都说日本电影《被嫌弃的松子的一生》与太宰治的《人间失格》相似。我看来,都是懵懵懂懂不知自己为何物,取丑想要博得他人关注的人。松子一个又一个地找个男人做依靠;而以损友和父亲为支撑,叶藏的生命过得漂流如一浮萍,无意识游走在世间最终进入了恶水再无法清白。
很多评论说,松子很积极地生活,但是生活却给她种种打击。的确,生活中意外很多,但我想,更多的是自己没有底线造成的吧。随随便便地认下错误,对于教务长的无理要求也不假思索地执行……整个生命究竟有没有自己的底线价值?这是她人生的悲剧原因吧。

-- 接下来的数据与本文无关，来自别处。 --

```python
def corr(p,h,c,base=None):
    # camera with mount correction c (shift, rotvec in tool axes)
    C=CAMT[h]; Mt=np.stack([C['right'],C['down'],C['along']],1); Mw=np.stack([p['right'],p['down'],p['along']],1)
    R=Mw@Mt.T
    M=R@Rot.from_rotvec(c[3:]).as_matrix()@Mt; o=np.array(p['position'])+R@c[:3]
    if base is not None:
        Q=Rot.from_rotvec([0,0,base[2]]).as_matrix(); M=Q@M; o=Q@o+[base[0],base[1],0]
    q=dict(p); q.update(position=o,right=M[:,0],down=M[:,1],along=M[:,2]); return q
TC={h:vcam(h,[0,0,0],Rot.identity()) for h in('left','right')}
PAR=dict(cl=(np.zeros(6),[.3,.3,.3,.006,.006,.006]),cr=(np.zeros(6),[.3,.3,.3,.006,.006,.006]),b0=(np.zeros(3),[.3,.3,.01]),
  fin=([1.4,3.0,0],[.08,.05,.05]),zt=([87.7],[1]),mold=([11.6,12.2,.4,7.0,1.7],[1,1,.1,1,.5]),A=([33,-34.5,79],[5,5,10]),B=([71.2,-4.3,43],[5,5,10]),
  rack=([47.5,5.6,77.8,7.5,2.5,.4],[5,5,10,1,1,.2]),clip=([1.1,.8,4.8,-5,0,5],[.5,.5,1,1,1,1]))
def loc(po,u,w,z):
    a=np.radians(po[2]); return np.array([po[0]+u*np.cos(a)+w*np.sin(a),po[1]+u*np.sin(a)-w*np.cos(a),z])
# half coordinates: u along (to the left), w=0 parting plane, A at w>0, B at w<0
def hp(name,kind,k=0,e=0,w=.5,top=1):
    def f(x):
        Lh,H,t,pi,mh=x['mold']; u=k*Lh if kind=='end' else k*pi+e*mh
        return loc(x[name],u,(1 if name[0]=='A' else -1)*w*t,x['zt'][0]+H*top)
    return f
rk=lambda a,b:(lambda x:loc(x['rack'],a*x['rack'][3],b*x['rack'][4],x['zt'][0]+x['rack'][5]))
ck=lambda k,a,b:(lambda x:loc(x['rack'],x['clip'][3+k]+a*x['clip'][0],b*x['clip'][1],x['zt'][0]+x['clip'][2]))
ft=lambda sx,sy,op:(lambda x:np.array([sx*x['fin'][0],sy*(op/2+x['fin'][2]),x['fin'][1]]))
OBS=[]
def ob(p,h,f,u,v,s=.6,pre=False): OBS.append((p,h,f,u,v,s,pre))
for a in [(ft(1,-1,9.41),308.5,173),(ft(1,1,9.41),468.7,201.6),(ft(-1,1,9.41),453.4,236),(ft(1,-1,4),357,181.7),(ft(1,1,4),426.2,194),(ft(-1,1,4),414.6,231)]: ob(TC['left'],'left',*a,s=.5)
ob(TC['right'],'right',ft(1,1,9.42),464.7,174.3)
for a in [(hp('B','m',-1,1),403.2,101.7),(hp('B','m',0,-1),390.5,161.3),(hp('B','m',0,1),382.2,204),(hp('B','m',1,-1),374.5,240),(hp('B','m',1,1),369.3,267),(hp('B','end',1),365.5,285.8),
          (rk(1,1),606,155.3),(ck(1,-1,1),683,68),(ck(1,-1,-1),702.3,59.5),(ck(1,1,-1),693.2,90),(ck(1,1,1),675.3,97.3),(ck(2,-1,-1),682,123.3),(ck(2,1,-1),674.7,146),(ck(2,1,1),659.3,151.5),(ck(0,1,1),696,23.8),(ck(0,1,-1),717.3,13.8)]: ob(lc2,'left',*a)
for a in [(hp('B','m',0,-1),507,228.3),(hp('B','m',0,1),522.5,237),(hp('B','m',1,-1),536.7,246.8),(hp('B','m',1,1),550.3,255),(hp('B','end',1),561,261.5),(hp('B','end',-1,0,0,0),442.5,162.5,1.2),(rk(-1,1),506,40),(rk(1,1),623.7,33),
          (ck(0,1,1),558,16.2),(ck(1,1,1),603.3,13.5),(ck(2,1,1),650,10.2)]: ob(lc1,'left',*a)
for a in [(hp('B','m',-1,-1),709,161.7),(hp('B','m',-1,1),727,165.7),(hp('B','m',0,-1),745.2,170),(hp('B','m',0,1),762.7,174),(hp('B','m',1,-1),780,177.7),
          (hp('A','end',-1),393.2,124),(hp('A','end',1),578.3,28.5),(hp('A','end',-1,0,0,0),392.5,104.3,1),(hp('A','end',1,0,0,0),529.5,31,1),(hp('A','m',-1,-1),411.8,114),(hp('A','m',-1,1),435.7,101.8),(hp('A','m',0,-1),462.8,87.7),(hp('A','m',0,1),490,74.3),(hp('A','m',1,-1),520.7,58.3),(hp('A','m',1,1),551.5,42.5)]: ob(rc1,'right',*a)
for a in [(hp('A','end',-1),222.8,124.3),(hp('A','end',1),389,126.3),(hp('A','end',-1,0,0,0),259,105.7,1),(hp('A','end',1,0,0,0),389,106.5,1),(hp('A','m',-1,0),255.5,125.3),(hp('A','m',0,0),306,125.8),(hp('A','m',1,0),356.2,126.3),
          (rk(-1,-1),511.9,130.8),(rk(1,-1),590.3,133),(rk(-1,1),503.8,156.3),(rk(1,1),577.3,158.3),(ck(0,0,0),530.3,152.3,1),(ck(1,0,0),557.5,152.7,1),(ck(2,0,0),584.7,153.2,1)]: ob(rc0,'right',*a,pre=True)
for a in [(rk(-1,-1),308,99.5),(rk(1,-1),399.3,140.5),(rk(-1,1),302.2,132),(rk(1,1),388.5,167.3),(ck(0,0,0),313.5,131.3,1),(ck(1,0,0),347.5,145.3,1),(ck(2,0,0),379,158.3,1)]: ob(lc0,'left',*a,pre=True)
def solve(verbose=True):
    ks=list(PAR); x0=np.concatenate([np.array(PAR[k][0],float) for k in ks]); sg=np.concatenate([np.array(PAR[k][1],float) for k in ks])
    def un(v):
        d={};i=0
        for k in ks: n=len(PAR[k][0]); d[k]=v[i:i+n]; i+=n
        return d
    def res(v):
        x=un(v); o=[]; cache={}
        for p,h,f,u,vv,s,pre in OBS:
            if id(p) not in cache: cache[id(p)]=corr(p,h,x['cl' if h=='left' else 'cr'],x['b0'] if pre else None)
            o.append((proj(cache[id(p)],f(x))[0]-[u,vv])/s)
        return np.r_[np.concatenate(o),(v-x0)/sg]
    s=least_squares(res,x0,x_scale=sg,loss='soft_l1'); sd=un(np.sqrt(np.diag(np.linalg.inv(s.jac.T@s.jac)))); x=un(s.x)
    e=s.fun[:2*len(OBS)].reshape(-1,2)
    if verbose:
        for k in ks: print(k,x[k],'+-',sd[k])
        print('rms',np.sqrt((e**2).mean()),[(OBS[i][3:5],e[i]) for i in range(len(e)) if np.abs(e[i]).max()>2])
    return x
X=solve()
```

当然,她勇敢追求爱,确实是大多数人所不能有的,就这一点,便值得尊敬。
《人间失格》在我看来应是一本忏悔录,却仍有莫名其妙的倔强,怪罪于性格,好似性格与他是两个家伙,仍有不愿承认的自己。都是他人,那些人填充了自己的一生。不过,在推卸责任上,世人都一样,我也不会例外。
“我的不幸乃是一个缺乏拒绝能力的人的不幸。我时常陷入一种恐惧之中,以为如果别人劝我干什么而自己加以拒绝的话,就会在对方的心灵和自己的心灵中剜开一道永远无法修复的裂痕。”把自己一切地过失,推给不会拒绝这样的性格。没有底线,不懂拒绝;不,是不懂拒绝呢,还是不愿拒绝呢?亦或是不敢拒绝,是在害怕什么呢?
“懦夫连幸福都害怕,碰到棉花也会受伤。”真是可耻,但敏感心,谁人没有呢。
想起在《菊与刀》中的描述,似乎二十世纪初的那些日本人,真把自己生命当作廉价而随时可以抛弃的事物。自己的生命,可以任其堕落。但又如此活得小心翼翼。
“无论家里人对我说什么,我都从不还嘴顶撞。他们寥寥数语的责备,在我看来就如同晴天霹雳一般,使我近乎疯狂,哪里还谈得上以理相争呢?”畏惧,真是成也萧何败也萧何。叶藏因此成了一个讨人喜欢的乖小孩,也因此当遇见那个损友掘木之后,最终成了一个遭人厌弃的混蛋。可是,他为什么自己没有得以坚持的价值观呢?
“不合法,对我来说有点好玩。说得明白点,这让我心情大好。世界上所谓的合法,反而都是可怕的。”人人都有的少年叛逆心,但他的叛逆却没有道德绳索维系。玩世不恭,也许是因为家境太好,权贵背景,没有什么迫于生计的正向追求之欲?
明明知道错误还要去犯,我想他是否想过认真对待自己。或者,“珍惜自己”只是在生命里一闪而过?
“相互轻蔑却又彼此来往,并一起自我作践——倘若这就是世上所谓‘朋友’地真面目,那我和掘木的关系无疑正好属于‘朋友’的范畴。”通常所言,我们嫉妒的对象,不是某些伟人,而是身边的朋友。
这种廉价的社交,不如独处。
一而再再而三地选择死亡,真是懦夫!既然死过了,为什么不把自己看作新生?为什么不努力抛弃曾经?其实,他的罪,骄傲,懒惰,淫欲,贪婪,七宗罪至少占了四条。形成了他无法改变的人性之恶,命运之轮从此拐入无法挽回之方向。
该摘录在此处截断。